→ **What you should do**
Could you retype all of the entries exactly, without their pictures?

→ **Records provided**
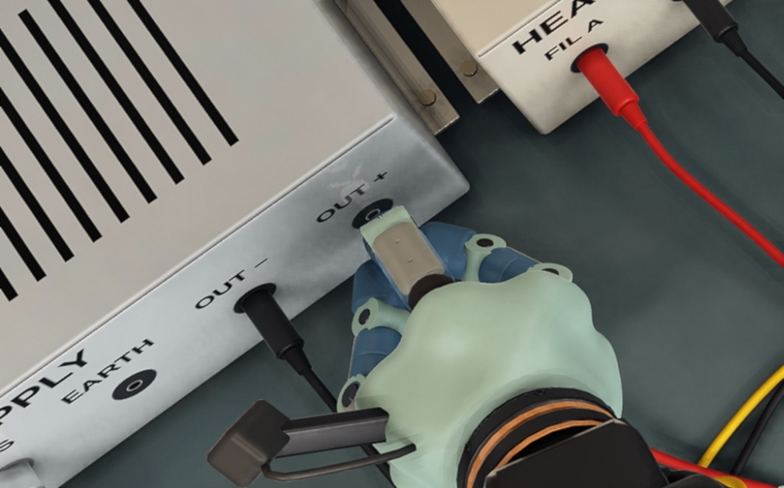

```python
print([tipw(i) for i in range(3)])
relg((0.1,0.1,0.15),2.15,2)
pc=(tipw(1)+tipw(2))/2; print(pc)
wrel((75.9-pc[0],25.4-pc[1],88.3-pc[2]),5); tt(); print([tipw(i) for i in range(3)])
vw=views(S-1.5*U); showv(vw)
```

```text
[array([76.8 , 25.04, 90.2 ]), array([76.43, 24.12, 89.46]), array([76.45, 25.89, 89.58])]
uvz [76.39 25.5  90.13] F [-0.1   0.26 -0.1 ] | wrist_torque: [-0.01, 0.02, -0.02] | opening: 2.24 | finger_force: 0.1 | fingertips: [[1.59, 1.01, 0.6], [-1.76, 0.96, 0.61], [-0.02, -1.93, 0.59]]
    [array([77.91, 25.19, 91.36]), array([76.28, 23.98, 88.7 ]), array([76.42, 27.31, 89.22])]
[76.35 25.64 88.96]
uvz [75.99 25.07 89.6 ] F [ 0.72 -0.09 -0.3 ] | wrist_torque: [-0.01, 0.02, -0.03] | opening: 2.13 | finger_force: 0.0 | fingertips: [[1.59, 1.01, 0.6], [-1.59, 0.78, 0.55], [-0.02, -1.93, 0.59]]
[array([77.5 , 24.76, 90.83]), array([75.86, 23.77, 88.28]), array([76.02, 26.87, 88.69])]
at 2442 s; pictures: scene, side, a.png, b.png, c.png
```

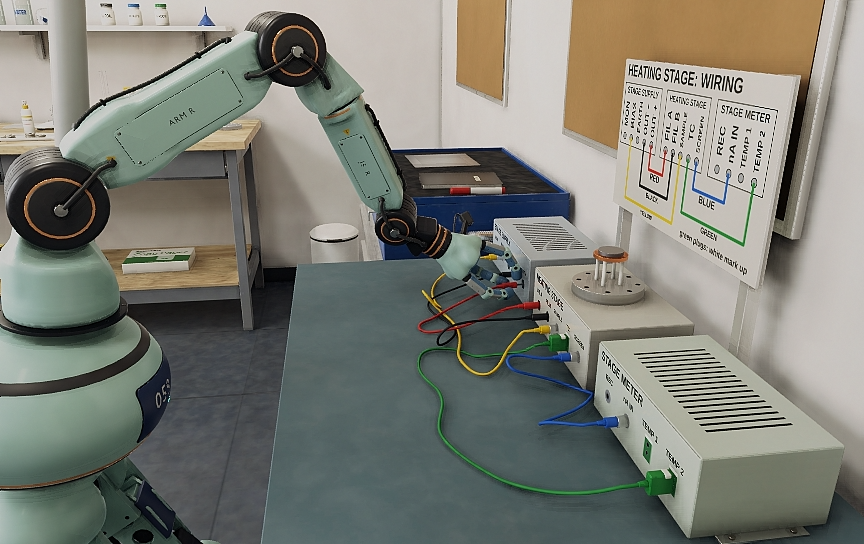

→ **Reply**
```python
print([tipw(i) for i in range(3)])
relg((0.1,0.1,0.15),2.15,2)
pc=(tipw(1)+tipw(2))/2; print(pc)
wrel((75.9-pc[0],25.4-pc[1],88.3-pc[2]),5); tt(); print([tipw(i) for i in range(3)])
vw=views(S-1.5*U); showv(vw)
```

```text
[array([76.8 , 25.04, 90.2 ]), array([76.43, 24.12, 89.46]), array([76.45, 25.89, 89.58])]
uvz [76.39 25.5  90.13] F [-0.1   0.26 -0.1 ] | wrist_torque: [-0.01, 0.02, -0.02] | opening: 2.24 | finger_force: 0.1 | fingertips: [[1.59, 1.01, 0.6], [-1.76, 0.96, 0.61], [-0.02, -1.93, 0.59]]
    [array([77.91, 25.19, 91.36]), array([76.28, 23.98, 88.7 ]), array([76.42, 27.31, 89.22])]
[76.35 25.64 88.96]
uvz [75.99 25.07 89.6 ] F [ 0.72 -0.09 -0.3 ] | wrist_torque: [-0.01, 0.02, -0.03] | opening: 2.13 | finger_force: 0.0 | fingertips: [[1.59, 1.01, 0.6], [-1.59, 0.78, 0.55], [-0.02, -1.93, 0.59]]
[array([77.5 , 24.76, 90.83]), array([75.86, 23.77, 88.28]), array([76.02, 26.87, 88.69])]
at 2442 s; pictures: scene, side, a.png, b.png, c.png
```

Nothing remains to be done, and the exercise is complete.